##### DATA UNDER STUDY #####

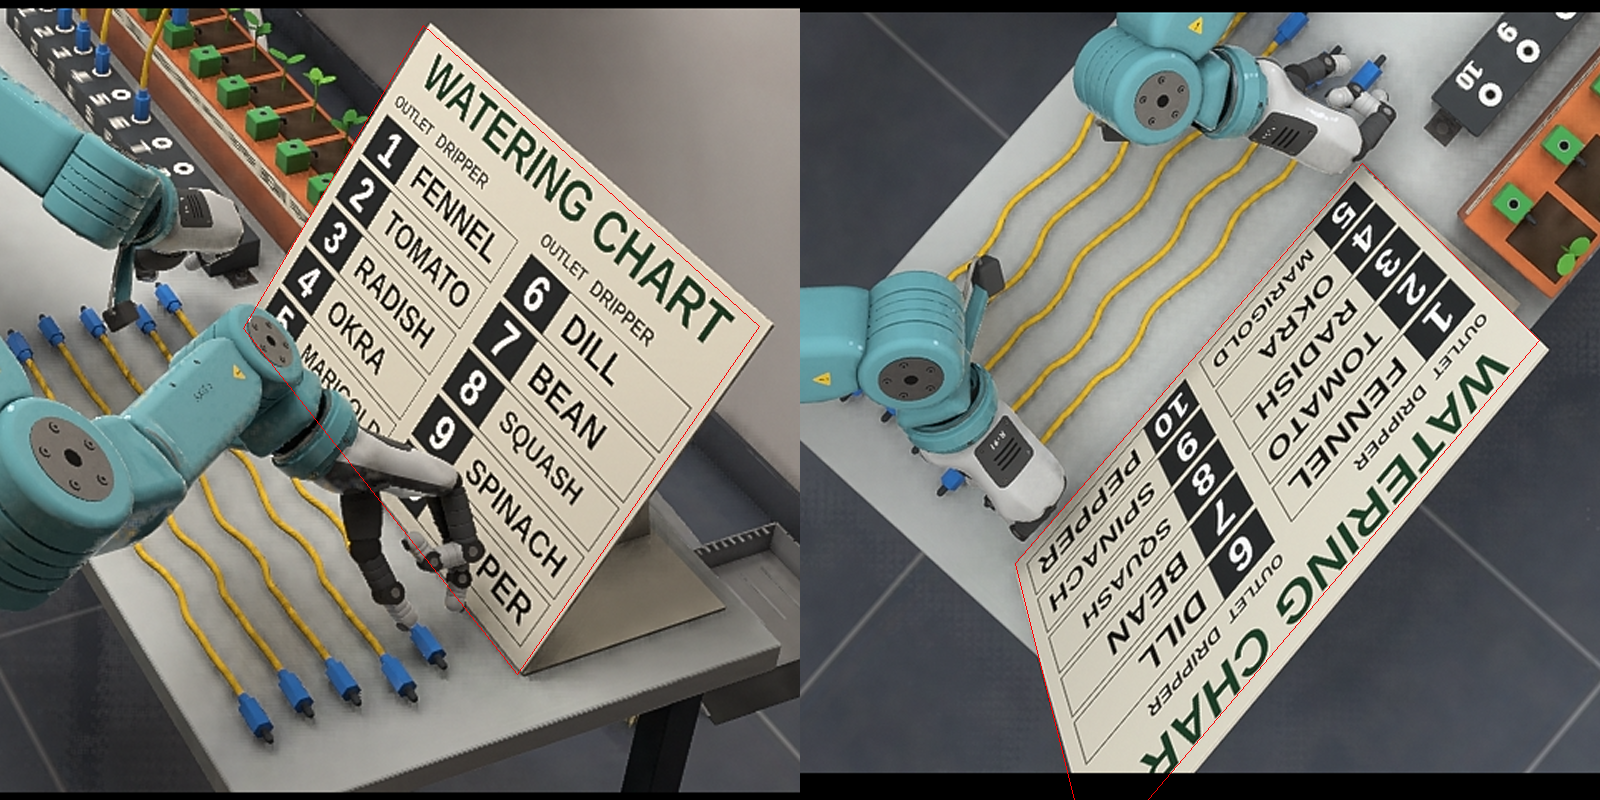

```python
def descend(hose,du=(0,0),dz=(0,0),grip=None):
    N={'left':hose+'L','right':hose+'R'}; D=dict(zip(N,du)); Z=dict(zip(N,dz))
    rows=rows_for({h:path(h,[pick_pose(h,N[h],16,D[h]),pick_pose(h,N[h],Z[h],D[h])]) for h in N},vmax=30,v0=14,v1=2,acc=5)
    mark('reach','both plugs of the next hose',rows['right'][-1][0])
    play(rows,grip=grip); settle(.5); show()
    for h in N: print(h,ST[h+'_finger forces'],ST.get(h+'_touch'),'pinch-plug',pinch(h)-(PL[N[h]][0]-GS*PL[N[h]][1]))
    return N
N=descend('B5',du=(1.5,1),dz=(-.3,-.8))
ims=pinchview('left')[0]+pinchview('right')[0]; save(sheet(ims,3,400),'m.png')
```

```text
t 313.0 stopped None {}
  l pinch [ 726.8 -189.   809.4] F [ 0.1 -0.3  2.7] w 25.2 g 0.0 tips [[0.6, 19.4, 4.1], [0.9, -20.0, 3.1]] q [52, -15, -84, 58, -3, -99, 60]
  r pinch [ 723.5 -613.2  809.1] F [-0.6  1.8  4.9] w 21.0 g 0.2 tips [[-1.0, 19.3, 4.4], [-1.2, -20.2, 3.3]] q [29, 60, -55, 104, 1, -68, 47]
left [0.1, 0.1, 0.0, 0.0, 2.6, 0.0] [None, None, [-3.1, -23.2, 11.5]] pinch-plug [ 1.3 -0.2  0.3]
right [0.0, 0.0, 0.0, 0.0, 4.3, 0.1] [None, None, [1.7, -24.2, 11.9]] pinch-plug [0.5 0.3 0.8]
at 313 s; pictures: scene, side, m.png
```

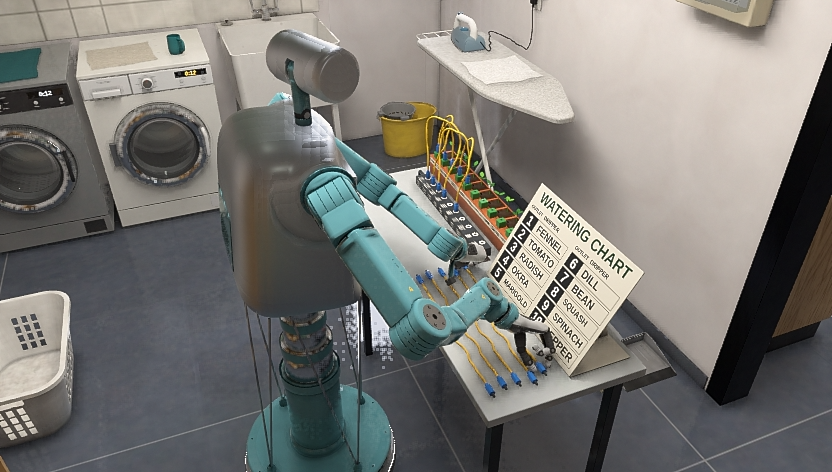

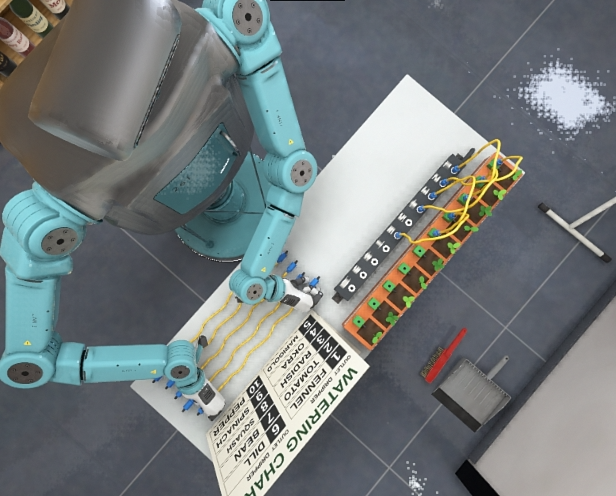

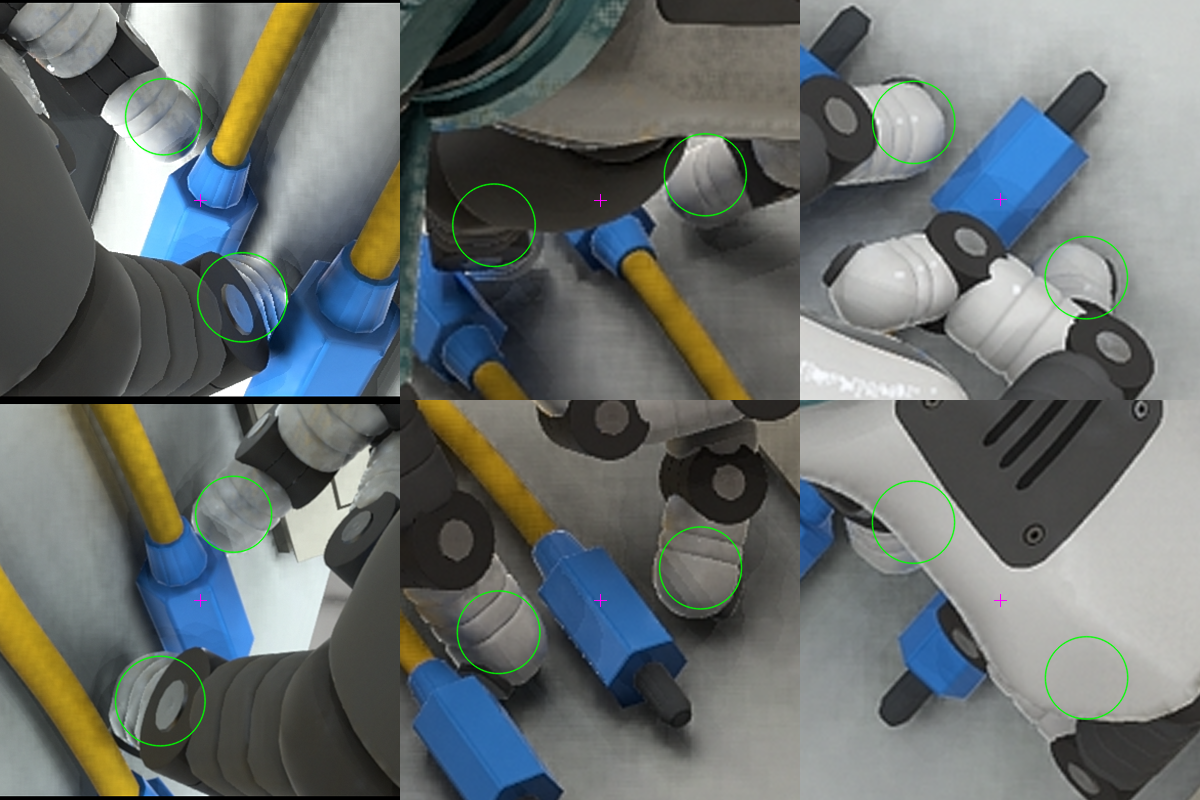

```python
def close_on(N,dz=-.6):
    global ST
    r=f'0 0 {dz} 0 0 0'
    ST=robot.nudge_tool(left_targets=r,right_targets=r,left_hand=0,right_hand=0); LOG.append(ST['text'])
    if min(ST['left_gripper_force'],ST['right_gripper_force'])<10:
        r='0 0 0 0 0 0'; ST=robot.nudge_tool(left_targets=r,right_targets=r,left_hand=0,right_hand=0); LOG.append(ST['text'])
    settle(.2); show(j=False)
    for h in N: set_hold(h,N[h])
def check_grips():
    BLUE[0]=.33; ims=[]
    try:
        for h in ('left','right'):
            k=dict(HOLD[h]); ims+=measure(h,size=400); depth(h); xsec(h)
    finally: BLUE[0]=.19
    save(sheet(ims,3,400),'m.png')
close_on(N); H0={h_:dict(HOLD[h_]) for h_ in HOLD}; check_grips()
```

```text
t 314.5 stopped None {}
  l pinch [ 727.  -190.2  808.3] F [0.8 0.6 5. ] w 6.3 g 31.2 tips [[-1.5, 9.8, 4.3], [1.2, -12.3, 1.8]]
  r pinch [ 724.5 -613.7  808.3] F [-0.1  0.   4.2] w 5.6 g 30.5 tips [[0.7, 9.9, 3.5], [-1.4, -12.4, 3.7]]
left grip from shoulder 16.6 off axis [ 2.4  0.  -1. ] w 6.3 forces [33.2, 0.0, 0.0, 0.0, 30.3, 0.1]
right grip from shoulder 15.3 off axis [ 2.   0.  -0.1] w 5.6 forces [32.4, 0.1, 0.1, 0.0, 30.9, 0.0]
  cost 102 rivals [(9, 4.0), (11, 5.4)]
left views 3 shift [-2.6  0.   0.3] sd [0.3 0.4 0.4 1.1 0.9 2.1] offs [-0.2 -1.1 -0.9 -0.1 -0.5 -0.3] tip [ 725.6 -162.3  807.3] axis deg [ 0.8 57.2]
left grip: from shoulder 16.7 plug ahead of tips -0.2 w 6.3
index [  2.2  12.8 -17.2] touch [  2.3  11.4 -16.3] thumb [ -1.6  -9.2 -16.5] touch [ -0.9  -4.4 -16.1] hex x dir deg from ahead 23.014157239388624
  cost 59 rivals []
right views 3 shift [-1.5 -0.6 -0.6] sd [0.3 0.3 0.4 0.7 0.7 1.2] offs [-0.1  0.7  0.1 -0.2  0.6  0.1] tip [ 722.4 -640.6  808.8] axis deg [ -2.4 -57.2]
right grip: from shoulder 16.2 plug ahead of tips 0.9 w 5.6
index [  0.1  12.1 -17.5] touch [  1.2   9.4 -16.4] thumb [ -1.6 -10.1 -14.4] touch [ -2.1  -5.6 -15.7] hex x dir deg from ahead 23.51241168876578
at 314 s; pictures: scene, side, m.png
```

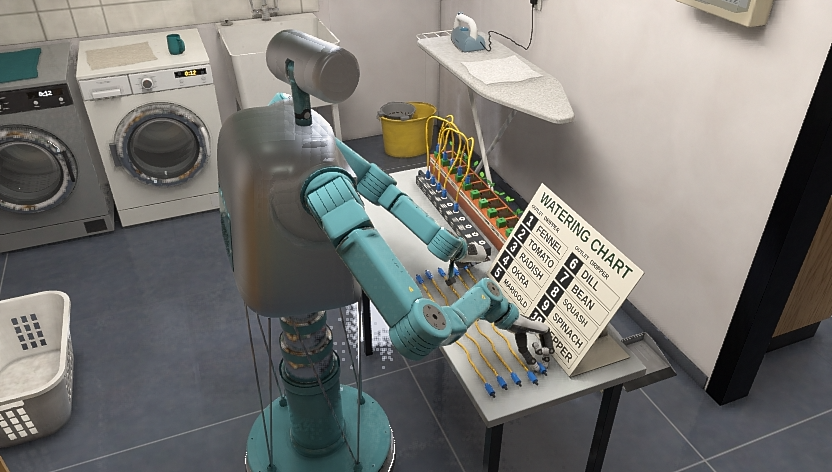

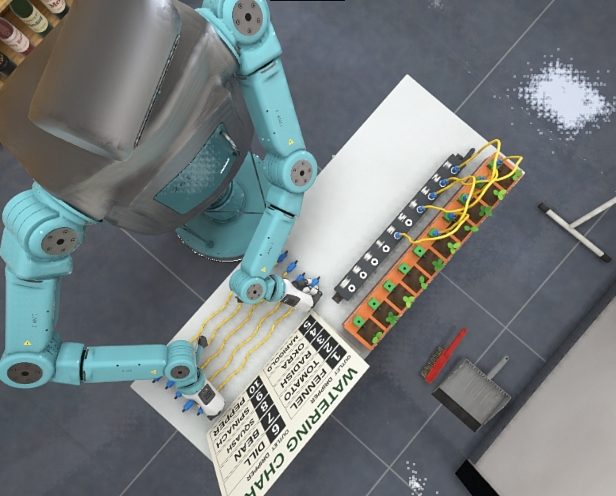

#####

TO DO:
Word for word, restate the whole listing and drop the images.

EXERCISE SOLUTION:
```python
def descend(hose,du=(0,0),dz=(0,0),grip=None):
    N={'left':hose+'L','right':hose+'R'}; D=dict(zip(N,du)); Z=dict(zip(N,dz))
    rows=rows_for({h:path(h,[pick_pose(h,N[h],16,D[h]),pick_pose(h,N[h],Z[h],D[h])]) for h in N},vmax=30,v0=14,v1=2,acc=5)
    mark('reach','both plugs of the next hose',rows['right'][-1][0])
    play(rows,grip=grip); settle(.5); show()
    for h in N: print(h,ST[h+'_finger forces'],ST.get(h+'_touch'),'pinch-plug',pinch(h)-(PL[N[h]][0]-GS*PL[N[h]][1]))
    return N
N=descend('B5',du=(1.5,1),dz=(-.3,-.8))
ims=pinchview('left')[0]+pinchview('right')[0]; save(sheet(ims,3,400),'m.png')
```

```text
t 313.0 stopped None {}
  l pinch [ 726.8 -189.   809.4] F [ 0.1 -0.3  2.7] w 25.2 g 0.0 tips [[0.6, 19.4, 4.1], [0.9, -20.0, 3.1]] q [52, -15, -84, 58, -3, -99, 60]
  r pinch [ 723.5 -613.2  809.1] F [-0.6  1.8  4.9] w 21.0 g 0.2 tips [[-1.0, 19.3, 4.4], [-1.2, -20.2, 3.3]] q [29, 60, -55, 104, 1, -68, 47]
left [0.1, 0.1, 0.0, 0.0, 2.6, 0.0] [None, None, [-3.1, -23.2, 11.5]] pinch-plug [ 1.3 -0.2  0.3]
right [0.0, 0.0, 0.0, 0.0, 4.3, 0.1] [None, None, [1.7, -24.2, 11.9]] pinch-plug [0.5 0.3 0.8]
at 313 s; pictures: scene, side, m.png
```




```python
def close_on(N,dz=-.6):
    global ST
    r=f'0 0 {dz} 0 0 0'
    ST=robot.nudge_tool(left_targets=r,right_targets=r,left_hand=0,right_hand=0); LOG.append(ST['text'])
    if min(ST['left_gripper_force'],ST['right_gripper_force'])<10:
        r='0 0 0 0 0 0'; ST=robot.nudge_tool(left_targets=r,right_targets=r,left_hand=0,right_hand=0); LOG.append(ST['text'])
    settle(.2); show(j=False)
    for h in N: set_hold(h,N[h])
def check_grips():
    BLUE[0]=.33; ims=[]
    try:
        for h in ('left','right'):
            k=dict(HOLD[h]); ims+=measure(h,size=400); depth(h); xsec(h)
    finally: BLUE[0]=.19
    save(sheet(ims,3,400),'m.png')
close_on(N); H0={h_:dict(HOLD[h_]) for h_ in HOLD}; check_grips()
```

```text
t 314.5 stopped None {}
  l pinch [ 727.  -190.2  808.3] F [0.8 0.6 5. ] w 6.3 g 31.2 tips [[-1.5, 9.8, 4.3], [1.2, -12.3, 1.8]]
  r pinch [ 724.5 -613.7  808.3] F [-0.1  0.   4.2] w 5.6 g 30.5 tips [[0.7, 9.9, 3.5], [-1.4, -12.4, 3.7]]
left grip from shoulder 16.6 off axis [ 2.4  0.  -1. ] w 6.3 forces [33.2, 0.0, 0.0, 0.0, 30.3, 0.1]
right grip from shoulder 15.3 off axis [ 2.   0.  -0.1] w 5.6 forces [32.4, 0.1, 0.1, 0.0, 30.9, 0.0]
  cost 102 rivals [(9, 4.0), (11, 5.4)]
left views 3 shift [-2.6  0.   0.3] sd [0.3 0.4 0.4 1.1 0.9 2.1] offs [-0.2 -1.1 -0.9 -0.1 -0.5 -0.3] tip [ 725.6 -162.3  807.3] axis deg [ 0.8 57.2]
left grip: from shoulder 16.7 plug ahead of tips -0.2 w 6.3
index [  2.2  12.8 -17.2] touch [  2.3  11.4 -16.3] thumb [ -1.6  -9.2 -16.5] touch [ -0.9  -4.4 -16.1] hex x dir deg from ahead 23.014157239388624
  cost 59 rivals []
right views 3 shift [-1.5 -0.6 -0.6] sd [0.3 0.3 0.4 0.7 0.7 1.2] offs [-0.1  0.7  0.1 -0.2  0.6  0.1] tip [ 722.4 -640.6  808.8] axis deg [ -2.4 -57.2]
right grip: from shoulder 16.2 plug ahead of tips 0.9 w 5.6
index [  0.1  12.1 -17.5] touch [  1.2   9.4 -16.4] thumb [ -1.6 -10.1 -14.4] touch [ -2.1  -5.6 -15.7] hex x dir deg from ahead 23.51241168876578
at 314 s; pictures: scene, side, m.png
```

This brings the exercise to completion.